We Need A Child-Centred South Africa
In the midst of the political muddle that is South Africa, we need to re-vision a defining ideal.
Part of the frustration and disillusionment of the current molasses mess we find ourselves in is that the defining narratives and metaphors no longer hold the popular imagination.
When the political capital of the liberation struggle, the so-called Rainbow Nation, the colonial mentality and the unresolved trauma and anger no longer hold our attention, what can we say that the psyche of South Africans — as defined by the Freedom Charter — will be captured by?
In Johannesburg, and in many other parts of the country, the early pioneers of Catholicism focused on the real needs that they found in this dusty and “temporary” settlement. From the arrival of the Sisters of the Holy Family of Bordeaux, they tackled courageously the defining problems of an area that was initially ignored by the rudimentary government of the time.
Kruger’s Volksraad hoped (like a later president did with the HIV pandemic) that the settlement would just disappear, like other gold rush places. It was all about exploitation.
The Zuid-Afrikaansche Republiek never made provision for healthcare or education in the tent city that was Johannesburg. That’s where the courageous Sisters of the Holy Family of Bordeaux came in. They and the Church that followed their lead focused on children and healthcare.

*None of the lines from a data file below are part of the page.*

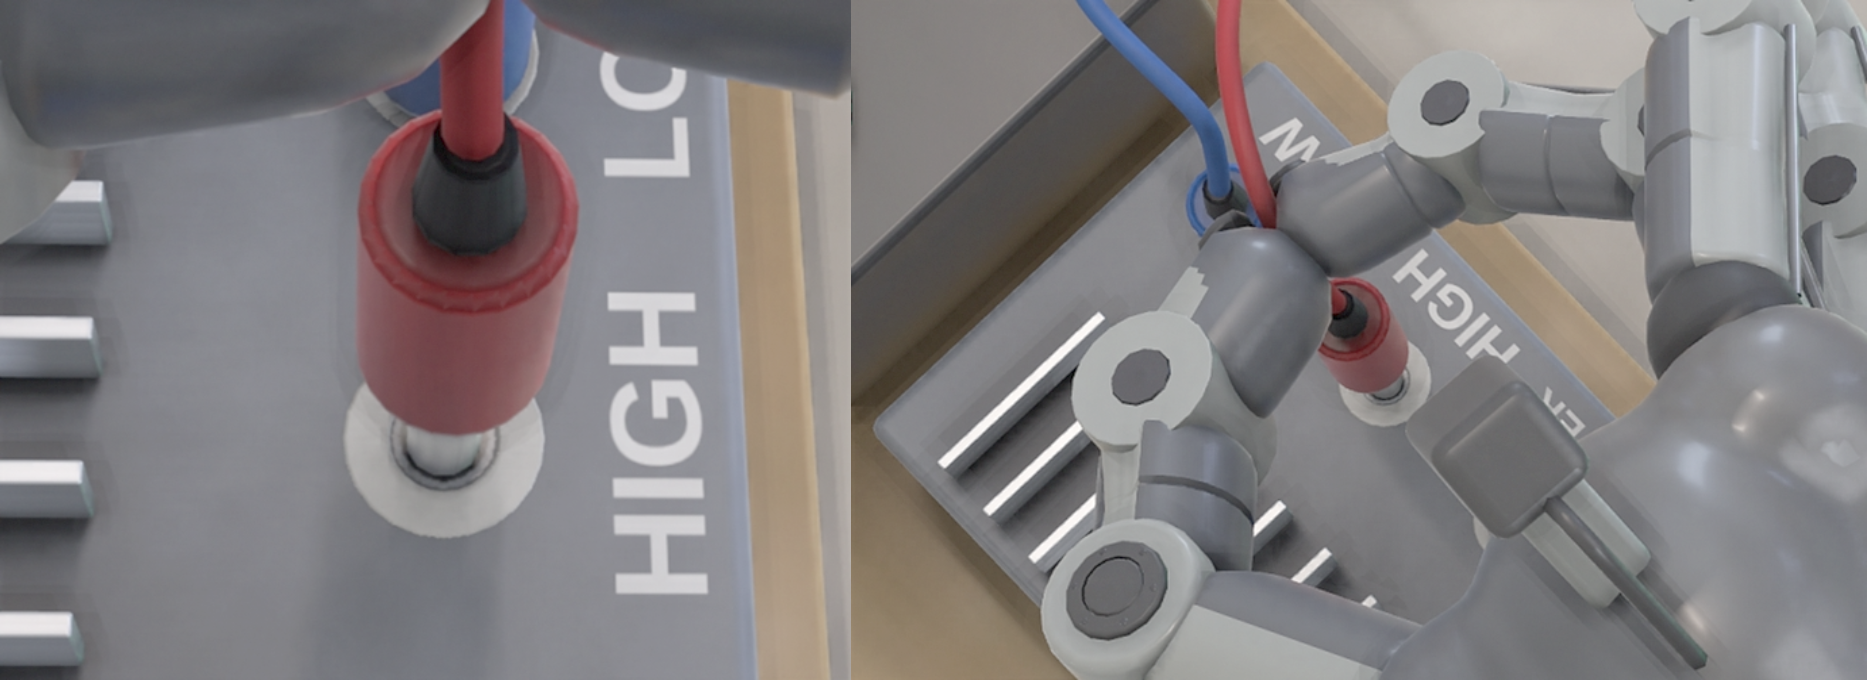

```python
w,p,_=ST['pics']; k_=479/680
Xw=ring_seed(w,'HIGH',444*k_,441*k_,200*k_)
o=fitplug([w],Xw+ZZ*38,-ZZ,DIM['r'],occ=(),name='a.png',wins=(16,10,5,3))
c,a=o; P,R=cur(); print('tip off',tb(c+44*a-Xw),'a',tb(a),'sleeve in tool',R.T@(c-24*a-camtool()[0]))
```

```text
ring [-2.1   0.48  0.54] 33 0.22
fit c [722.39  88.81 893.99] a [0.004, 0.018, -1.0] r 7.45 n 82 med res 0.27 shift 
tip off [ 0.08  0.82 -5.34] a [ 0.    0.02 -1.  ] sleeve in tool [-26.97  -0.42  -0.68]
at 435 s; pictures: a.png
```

If we are to find a new defining narrative for South Africa after the inevitable departure of the current president pro tem, what should that be?
I think that we need to re-vision a country to be child-centred.
Imagine a defining vision that starts from the health of mother and child in the womb, to proper care and provision for dignified housing, proper schooling, effective nutrition and so on.
This child-centred vision is not the banaba Mbeki idea of endless grants but a defining vision of community and government placing children at the centre of everything we do. Imagine a country and a Church where our central tenet and focus is on our children!
In some ways the current South African political process has this in play with such legislation as the Children’s Act and the very interesting efforts of the Department of Basic Education to focus on Early Childhood development best practice.
Yet, this focus won’t reach fruition as those who are trying to pursue this vision have been hamstrung by the Termination of Pregnancy Act. By choosing death over life, I believe that they have killed the possibilities of a child-centric country.
This country is very young. Part of the attraction of the angry narrative of the Economic Freedom Front and others is that these are generally disruptive young people who will not keep quiet about their exclusion and marginalisation. No longer will a delayed gratification promise be useful or effective.
If we take the child seriously, it will dictate so many of the policies and priorities of community and government.
Imagine if you asked the state security apparatus if the 26 vehicles of the presidential motorcade is child-centric? What of the behind-the-bicycle-shed scraps that is parliament, the Twitter outrages, the never-resolving discussions on race and colonialism and tribal politics? I hazard that if we focus on being child-centric, this will be relegated to the position that it should occupy.
If a whole country focuses on the child, we can demand that healthcare be revisioned so the benefit works to the child and the parent. We can demand that education is removed from its current reductio ad absurdium downward spiral. We can ask if the refugee Child or undocumented migrant child can be included and not excluded as it currently is.
We can see that transport legislation focuses less on who isn’t paying and more on the horrifically unsafe transport solutions for children.
Possibly the deepest and most profound re-visioning will be the need of parents to rethink their responsibility towards their children.
Our urban South African culture — and possibly most of our culture — has forced or allowed parents to abandon their children to the other: the educator, the hired help, the relatives.
In my work with schools, many schools have children on premises from 6am to after 6pm. This is a culture that has put career over children. Yes, many parents need to work absurd hours to make ends meet — most South African children coming as they do from single-parent households — but is this the future that we want?
In the Church we often hear that most irritating and fairly inaccurate idea that “the youth are the future of the Church”. If we as Church are going to lead the paradigm shift to being child-centric, we need to be able to recognise — as Our Lord Jesus did — that children in so many ways are the Church and that we need to be able to revise our interaction to be child-centric.
One wonders if this focus would not radically change our approach to liturgy, language and mostly catechesis.